A second myth debunked by the research is the idea that subprime mortgages were used to promote home ownership. By slicing and dicing the lending data base, the two researchers found some interesting numbers as they relate to overall homeownership statistics.
The availability of subprime mortgages in the United States did not facilitate increased homeownership. Between 2000 and 2006, approximately one million borrowers took subprime mortgages to finance the purchase of their first home. These subprime loans did contribute to an increased level of homeownership in the country—at the time of mortgage origination. Unfortunately, many homebuyers with subprime loans defaulted within a couple of years of origination. The number of such defaults outweighs the number of first-time homebuyers with subprime mortgages.
Given that there were more defaults among all (not just first-time) homebuyers with subprime loans than there were first-time homebuyers with subprime loans, it is impossible to conclude that subprime mortgages promoted homeownership.
Keyboard Cat plays off Okun’s Law
Posted: July 23, 2009 Filed under: Team Obama, The Great Recession, U.S. Economy | Tags: GDP growth, Okun's law, unemployment Comments Off on Keyboard Cat plays off Okun’s Law
I’ve been teaching Okun’s Law in my principles level Macroeconomics courses since 1980. It’s been the policy rule of thumb since the Kennedy years on how much GDP needs to change to get a movement in the unemployment rate. Here’s the Wiki explanation which is as good as any.
In economics, Okun’s law is an empirically observed relationship relating unemployment to losses in a country’s production. The “gap version” states that for every 1% increase in the unemployment rate, a country’s GDP will be an additional roughly 2% lower than its potential GDP. The “difference version” describes the relationship between quarterly changes in unemployment and quarterly changes in real GDP. The accuracy of the law has been disputed. The name refers economist Arthur Okun who proposed the relationship in 1962 (Prachowny 1993).

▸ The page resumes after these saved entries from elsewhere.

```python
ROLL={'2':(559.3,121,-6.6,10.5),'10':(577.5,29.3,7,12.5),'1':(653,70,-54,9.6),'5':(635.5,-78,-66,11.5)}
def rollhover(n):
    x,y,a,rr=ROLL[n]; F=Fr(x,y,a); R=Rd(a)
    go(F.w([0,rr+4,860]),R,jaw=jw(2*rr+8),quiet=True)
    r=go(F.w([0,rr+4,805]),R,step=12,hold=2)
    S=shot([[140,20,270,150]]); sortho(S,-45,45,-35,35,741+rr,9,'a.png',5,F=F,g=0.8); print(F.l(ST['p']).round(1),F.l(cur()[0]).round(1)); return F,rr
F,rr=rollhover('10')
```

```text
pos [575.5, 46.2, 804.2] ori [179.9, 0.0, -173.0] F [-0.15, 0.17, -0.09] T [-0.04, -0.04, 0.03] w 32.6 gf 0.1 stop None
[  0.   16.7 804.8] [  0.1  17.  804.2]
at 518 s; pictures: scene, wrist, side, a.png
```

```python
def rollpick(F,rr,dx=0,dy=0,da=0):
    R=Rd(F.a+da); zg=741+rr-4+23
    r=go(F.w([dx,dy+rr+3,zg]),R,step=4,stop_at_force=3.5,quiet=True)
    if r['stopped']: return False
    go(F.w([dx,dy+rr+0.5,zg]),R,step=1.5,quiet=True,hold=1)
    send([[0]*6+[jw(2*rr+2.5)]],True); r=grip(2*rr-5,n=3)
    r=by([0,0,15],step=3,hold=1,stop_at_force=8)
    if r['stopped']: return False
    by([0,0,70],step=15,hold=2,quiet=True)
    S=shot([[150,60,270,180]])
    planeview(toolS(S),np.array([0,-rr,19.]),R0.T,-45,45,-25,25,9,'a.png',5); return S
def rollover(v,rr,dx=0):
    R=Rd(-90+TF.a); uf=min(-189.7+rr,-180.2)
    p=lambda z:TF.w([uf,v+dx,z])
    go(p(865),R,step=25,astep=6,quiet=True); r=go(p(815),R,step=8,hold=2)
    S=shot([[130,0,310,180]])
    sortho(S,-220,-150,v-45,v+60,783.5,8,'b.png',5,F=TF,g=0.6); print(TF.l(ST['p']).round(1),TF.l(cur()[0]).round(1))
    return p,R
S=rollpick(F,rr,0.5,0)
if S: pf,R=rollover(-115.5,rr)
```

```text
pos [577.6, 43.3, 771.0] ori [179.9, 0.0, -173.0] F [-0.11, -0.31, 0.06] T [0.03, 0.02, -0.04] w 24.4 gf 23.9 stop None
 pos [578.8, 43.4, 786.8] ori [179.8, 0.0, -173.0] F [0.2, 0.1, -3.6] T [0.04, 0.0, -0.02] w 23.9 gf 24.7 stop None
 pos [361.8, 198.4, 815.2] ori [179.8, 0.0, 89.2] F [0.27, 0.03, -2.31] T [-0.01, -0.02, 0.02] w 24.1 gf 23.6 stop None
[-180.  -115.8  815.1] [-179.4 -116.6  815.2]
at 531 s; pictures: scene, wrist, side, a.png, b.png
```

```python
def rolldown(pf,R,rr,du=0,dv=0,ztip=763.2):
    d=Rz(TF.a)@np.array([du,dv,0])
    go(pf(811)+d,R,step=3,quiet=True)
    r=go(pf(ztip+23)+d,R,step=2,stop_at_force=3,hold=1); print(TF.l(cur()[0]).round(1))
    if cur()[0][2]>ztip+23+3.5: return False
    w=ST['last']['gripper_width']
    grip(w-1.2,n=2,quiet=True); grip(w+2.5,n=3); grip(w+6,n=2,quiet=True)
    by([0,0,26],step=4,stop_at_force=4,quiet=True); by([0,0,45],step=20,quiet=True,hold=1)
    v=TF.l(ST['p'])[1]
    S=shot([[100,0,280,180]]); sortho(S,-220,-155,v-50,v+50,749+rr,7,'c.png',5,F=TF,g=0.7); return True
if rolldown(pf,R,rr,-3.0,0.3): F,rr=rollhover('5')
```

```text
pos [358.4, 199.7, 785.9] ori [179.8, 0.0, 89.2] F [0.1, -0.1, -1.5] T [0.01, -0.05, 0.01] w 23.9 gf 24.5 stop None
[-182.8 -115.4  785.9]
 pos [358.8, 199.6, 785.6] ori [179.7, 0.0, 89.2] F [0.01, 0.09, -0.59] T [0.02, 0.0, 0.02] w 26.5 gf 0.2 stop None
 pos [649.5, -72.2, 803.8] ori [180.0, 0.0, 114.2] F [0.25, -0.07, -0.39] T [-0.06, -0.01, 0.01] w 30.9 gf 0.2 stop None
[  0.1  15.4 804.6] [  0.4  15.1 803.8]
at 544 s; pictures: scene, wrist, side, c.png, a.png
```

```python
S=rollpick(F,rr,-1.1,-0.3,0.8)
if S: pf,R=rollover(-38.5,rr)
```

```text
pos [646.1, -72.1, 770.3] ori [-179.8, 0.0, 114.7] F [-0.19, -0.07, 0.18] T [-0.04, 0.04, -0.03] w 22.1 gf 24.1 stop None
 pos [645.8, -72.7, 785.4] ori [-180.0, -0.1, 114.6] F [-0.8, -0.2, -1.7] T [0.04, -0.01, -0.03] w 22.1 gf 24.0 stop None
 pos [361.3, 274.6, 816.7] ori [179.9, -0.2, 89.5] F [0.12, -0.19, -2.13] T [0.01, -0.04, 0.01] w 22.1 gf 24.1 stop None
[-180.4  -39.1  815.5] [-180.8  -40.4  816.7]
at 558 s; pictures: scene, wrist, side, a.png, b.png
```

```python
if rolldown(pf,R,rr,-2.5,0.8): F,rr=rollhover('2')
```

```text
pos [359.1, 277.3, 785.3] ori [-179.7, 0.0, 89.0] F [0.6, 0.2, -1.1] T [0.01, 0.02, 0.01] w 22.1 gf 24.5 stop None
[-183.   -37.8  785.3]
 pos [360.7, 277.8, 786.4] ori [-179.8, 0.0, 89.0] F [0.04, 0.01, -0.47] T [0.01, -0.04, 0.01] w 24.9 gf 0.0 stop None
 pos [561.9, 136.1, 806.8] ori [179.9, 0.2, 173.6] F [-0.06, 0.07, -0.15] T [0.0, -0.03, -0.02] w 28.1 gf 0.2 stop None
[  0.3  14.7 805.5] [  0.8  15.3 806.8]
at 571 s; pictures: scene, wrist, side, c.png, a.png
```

I’ve mentioned recently that we’re seeing some fundamental changes in that relationship. This WSJ article talks more about how we’re breaking away from the historical pattern studied by Okun back in the 1960s. This has incredible ramifications for fiscal policy makers. Again, I think the Obama economic advisers appear to be ignoring some really important changes in the fundamentals. We’re much more oriented towards imports, service jobs, and capital than we were back in the Camelot days.